Die schönsten Abzweigungen führen mitten durch die Stadt
Geschrieben von: Joep Vossebeld
Wir lieben es, durch die verwinkelten Straßen und Gassen zu schlendern. Irgendwo ruft uns immer eine Trompete oder eine rasselnde Trommel, die an den Fassaden widerhallt und die Straße in einen einzigen großen Resonanzkörper verwandelt. Plötzlich halten wir einen Moment inne, wenn eine silberne Glocke uns zum Schweigen bringt und wehmütiger Weihrauch in unsere Nasenlöcher sticht. Dann folgen wir wieder derselben Nase, auf der Suche nach dem besten Essen, der besten Gesellschaft, der längsten Nacht.
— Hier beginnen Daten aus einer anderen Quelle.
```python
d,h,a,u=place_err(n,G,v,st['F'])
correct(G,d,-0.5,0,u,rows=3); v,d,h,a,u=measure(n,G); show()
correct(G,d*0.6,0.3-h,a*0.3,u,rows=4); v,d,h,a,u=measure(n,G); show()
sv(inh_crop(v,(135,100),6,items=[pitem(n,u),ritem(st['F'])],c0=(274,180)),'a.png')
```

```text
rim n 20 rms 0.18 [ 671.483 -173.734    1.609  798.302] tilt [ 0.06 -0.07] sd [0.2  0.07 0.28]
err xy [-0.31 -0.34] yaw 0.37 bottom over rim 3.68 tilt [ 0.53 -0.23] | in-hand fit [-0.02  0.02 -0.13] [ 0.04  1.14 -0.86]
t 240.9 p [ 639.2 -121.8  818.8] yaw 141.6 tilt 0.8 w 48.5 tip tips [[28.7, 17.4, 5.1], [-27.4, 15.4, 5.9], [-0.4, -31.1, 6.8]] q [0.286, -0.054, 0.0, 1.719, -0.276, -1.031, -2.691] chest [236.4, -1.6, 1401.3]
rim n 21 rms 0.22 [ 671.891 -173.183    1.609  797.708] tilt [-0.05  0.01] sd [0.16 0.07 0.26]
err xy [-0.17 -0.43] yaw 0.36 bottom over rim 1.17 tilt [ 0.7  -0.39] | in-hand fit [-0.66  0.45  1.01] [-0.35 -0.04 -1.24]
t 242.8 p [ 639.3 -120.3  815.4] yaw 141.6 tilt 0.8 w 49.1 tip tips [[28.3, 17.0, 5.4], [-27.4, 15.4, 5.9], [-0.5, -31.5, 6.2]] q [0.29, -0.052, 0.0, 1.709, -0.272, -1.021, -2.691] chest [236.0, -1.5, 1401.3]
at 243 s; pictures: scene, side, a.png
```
Wir sind nicht auf der Suche nach der effizientesten Route zwischen A und B, sondern nach den schönsten Abstechern: Sich hier zu bewegen, heißt im wahrsten Sinne des Wortes, sich zu bewegen. Und zwar nicht nur von Terrasse zu Café, sondern genau in den Ausflügen, die die Jahreszeiten und Jahre markieren: Vastelaovend, Servaas Procession und Heiligtumsfahrt, sowie Giant Procession und Museumsnacht. Sowohl überschwänglich als auch gedämpft: Das Leben ist ein Treck, der Weg ist wichtiger als das Ziel.
Pilgerreise
Es knüpft an den mittelalterlichen Ursprung der Prozession des Heiligtums an. Dieses Fest, das alle sieben Jahre gefeiert wird, ist heute ein Synonym für die historische Prozession, die durch die Stadt zieht. Ursprünglich handelte es sich jedoch um eine Pilgerfahrt, bei der Pilger aus ganz Europa nach Maastricht kamen. Der heilige Servaas war der große Anziehungspunkt für all diese Reisenden: Die Menschen schrieben den Überresten des ersten Bischofs von Maastricht große Kräfte zu. Bei diesen so genannten Reliquien handelte es sich um persönliche Gegenstände von Heiligen, in Servaas' Fall unter anderem um einen großen Schlüssel, der den Zugang zum Himmelstor ermöglichte. Reliquien konnten aber auch Körperteile sein, wie ein Zahn, ein Arm oder sogar der ganze Körper. Für unseren Geschmack mögen sie etwas unheimlich sein, aber für die Menschen des Mittelalters war dies eine Möglichkeit, abstrakten Glauben greifbar zu machen. Man glaubte, dass der Anblick oder die Berührung dieser Gegenstände oder Knochen einen spirituellen Kontakt mit diesen heiligen Vorgängern herstellte. Alle Sünden aus der Vergangenheit würden vergeben und die Seele so vor einem Aufenthalt in der Hölle oder im Fegefeuer bewahrt.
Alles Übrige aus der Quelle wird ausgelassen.